Aung San Suu Kyi & Min Aung Hlaing collage.jpg

L’autentico incubo calato sul Myanmar (l’ex Birmania) dopo il colpo di stato militare, l’imprigionamento dell’ex Presidente e Nobel per la Pace Aung San Suu Kyi e le reiterate stragi di oppositori politici verificatesi negli ultimi mesi e negli ultimi giorni ha scritto una nuova pagina giudiziaria che non allontana le gravi preoccupazioni per le sorti dell’opposizione interna e di chi la guida.

Infatti i giudici della giunta militare del Myanmar hanno rinviato al 10 gennaio la sentenza contro la ex presidente San Suu Kyi, deposta con un golpe lo scorso febbraio. Al processo, uno dei tanti intentati contro di lei, la ex leader birmana è accusata di importazione e possesso di walkie-talkie illegali e di altri reati dettati, secondo molti osservatori neutrali, esclusivamente da ragioni politiche.

L’ex Presidente rischia incredibilmente oltre 100 anni di carcere.

Inferno Myanmar: solo ieri altri 114 manifestanti uccisi

Non si ferma in Myanmar la spaventosa spirale di violenza generata dalla repressione delle proteste di piazza contro la giunta militare che ha preso il potere nel Paese.

Le nuove manifestazioni di ieri, nel giorno in cui si celebrano le Forze armate sono state represse nel sangue e si sono contate 114 vittime da colpi d’arma da fuoco, esplosi da polizia e militari, tra cui un bimbo di 5 anni. “Un giorno di vergogna per le Forze Armate”,dicono gli oppositori. Circa 400 i morti da inizio proteste. Testimoni parlano di diversi feriti gravi nelle manifestazioni di Yangon, Lashio, Mandalay, Kyaukpadaung e Kyei- khto. Intanto, il movimento di disobbe- dienza civile è stato nominato al Nobel per la Pace del 2022.

Myanmar, violenza senza fine: centinaia le vittime nella capitale Yangon

L’escalation di repressione e violenza in Myanmar sembra senza fine: a un mese e mezzo dal colpo di stati del 1° febbraio la giunta militare al potere non ferma le uccisioni in piazza dei manifestanti che appoggiano la leader e Premio Nobel Aung San Suu Kyi deposta ed arrestatata dai golpisti.
Proseguono infatti le proteste nell’ex Birmania e si aggrava ulteriormente il bilancio delle vittime della dura repressione delle forze di sicurezza.

Secondo Aapp (Associazione di assistenza ai detenuti politici) i morti della scorsa settimana erano stati 38, ma gli ospedali riferiscono di 59 morti e 129 feriti solo in una sngola manifestazione a Yangon. L’inviata speciale Onu, Schraner Burgener, parla di “resoconti strazianti di omicidi, maltrattamenti dei manifestanti e torture di prigionieri durante il fine settimana”.

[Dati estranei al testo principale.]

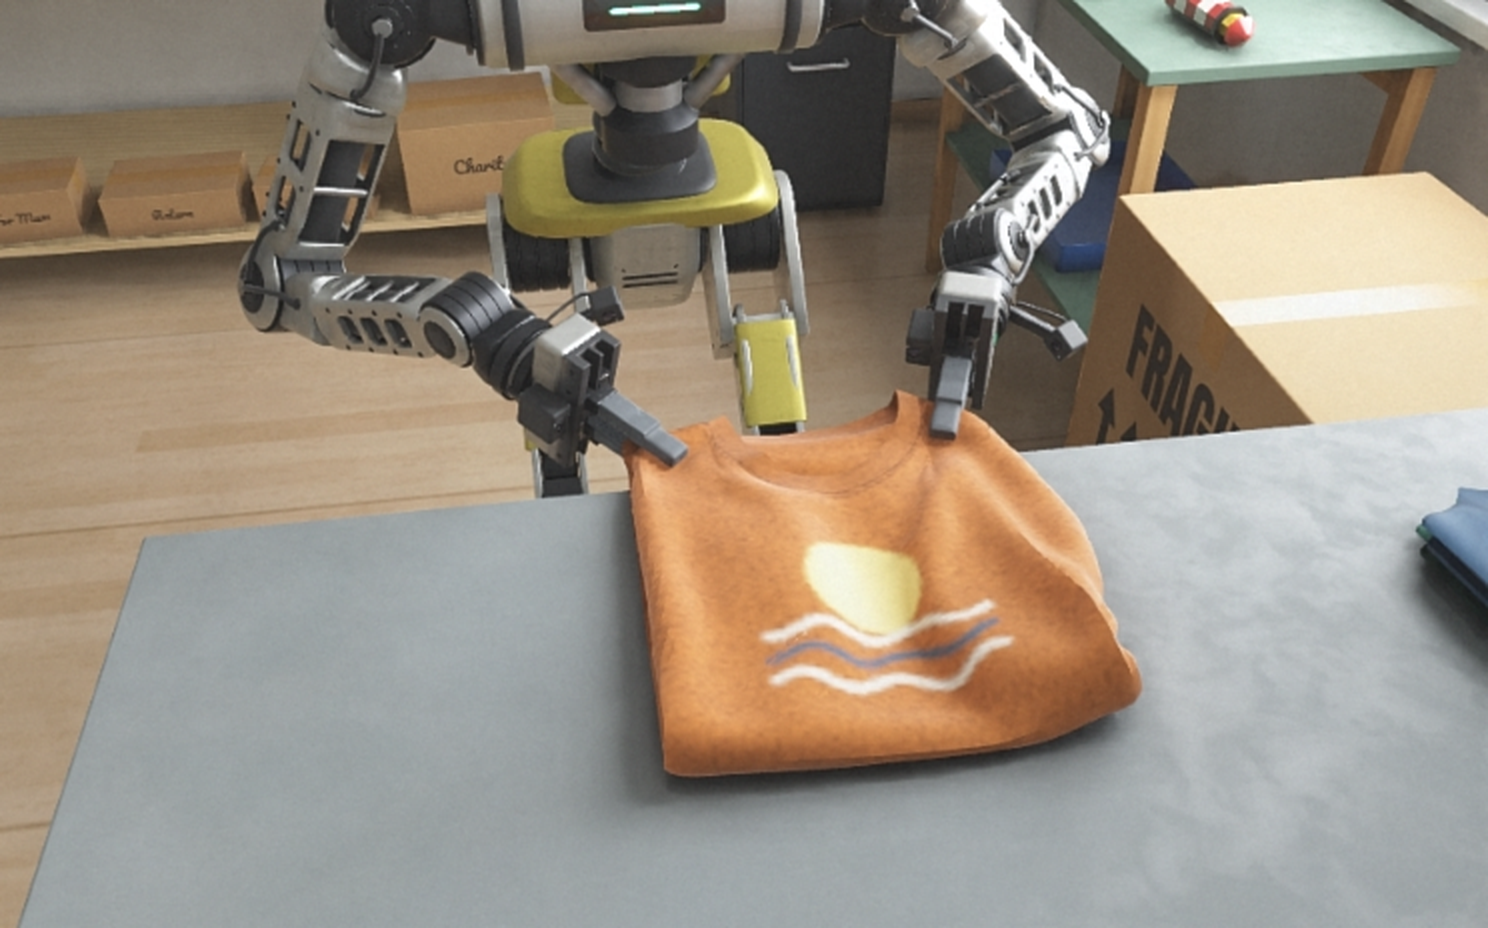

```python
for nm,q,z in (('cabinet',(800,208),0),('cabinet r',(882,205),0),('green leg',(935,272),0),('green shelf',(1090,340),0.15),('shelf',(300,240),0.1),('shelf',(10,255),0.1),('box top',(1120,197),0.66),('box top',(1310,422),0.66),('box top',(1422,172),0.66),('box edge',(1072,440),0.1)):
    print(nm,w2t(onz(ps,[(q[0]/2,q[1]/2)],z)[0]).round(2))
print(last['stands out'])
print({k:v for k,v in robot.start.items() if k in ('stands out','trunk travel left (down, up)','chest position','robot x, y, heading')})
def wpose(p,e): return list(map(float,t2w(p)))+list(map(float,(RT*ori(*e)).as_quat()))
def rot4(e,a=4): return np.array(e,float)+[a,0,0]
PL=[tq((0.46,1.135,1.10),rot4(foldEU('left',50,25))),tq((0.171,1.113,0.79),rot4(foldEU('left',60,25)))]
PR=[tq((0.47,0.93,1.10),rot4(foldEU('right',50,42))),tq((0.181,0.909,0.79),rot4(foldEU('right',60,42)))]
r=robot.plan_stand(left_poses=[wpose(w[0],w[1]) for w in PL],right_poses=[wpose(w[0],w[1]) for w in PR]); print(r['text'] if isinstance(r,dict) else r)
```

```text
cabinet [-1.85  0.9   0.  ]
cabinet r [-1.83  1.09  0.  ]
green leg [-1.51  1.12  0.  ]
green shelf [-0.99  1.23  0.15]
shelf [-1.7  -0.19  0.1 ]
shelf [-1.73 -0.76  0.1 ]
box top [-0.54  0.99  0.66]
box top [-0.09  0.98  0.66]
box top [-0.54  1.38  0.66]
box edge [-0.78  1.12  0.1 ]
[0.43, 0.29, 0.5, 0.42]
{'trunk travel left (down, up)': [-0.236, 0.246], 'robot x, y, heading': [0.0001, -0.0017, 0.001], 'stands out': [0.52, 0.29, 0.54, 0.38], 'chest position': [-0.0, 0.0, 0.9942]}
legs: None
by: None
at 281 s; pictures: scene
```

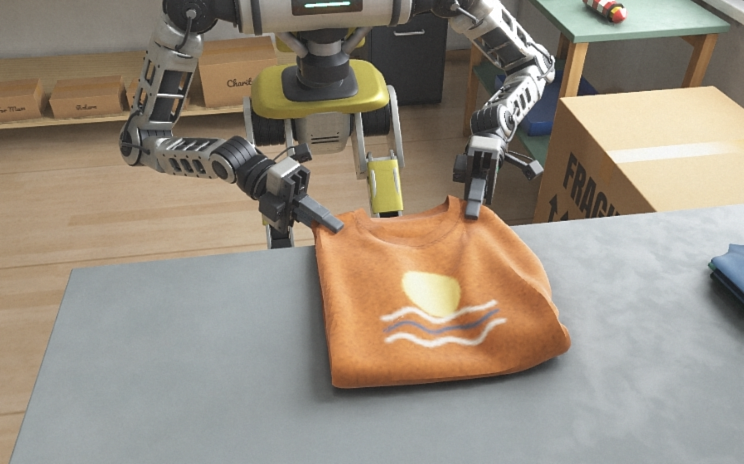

Ancora proteste contro il golpe in Myanmar: altri dimostranti uccisi ieri

Sempre più gravi ed allarmanti le notizie che giungono dal Myanmar, in fiamme ormai da un mese e mezzo per le proteste contro il golpe militare dell’inizio di febbraio.

La giunta al potere mostra sempre più un volto duramente repressivo e cerca di schiacciare nel sangue le manifestazione dei cittadini che protestano contro l’arresto del Premio Nobel Aung San Suu Kyi.

Infatti nonostante il giro di vite delle forze di sicurezza birmane proseguono le proteste anti golpe dopo che ieri 12 manifestanti sono stati uccisi dalla repressione. Almeno otto delle vittime sono morte nella cittadina di Myaing.

Nel complesso, dall’inizio delle proteste oltre 70 persone sono state uccise dai militari e 2.045 sono state arrestate. Intanto, il Regno Unito ha consigliato ai suoi cittadini di lasciare il Paese, alla luce della repressione in atto nella sua ex colonia che per l’Onu configura “crimini contro lìumanità” da parte della giunta militare golpista.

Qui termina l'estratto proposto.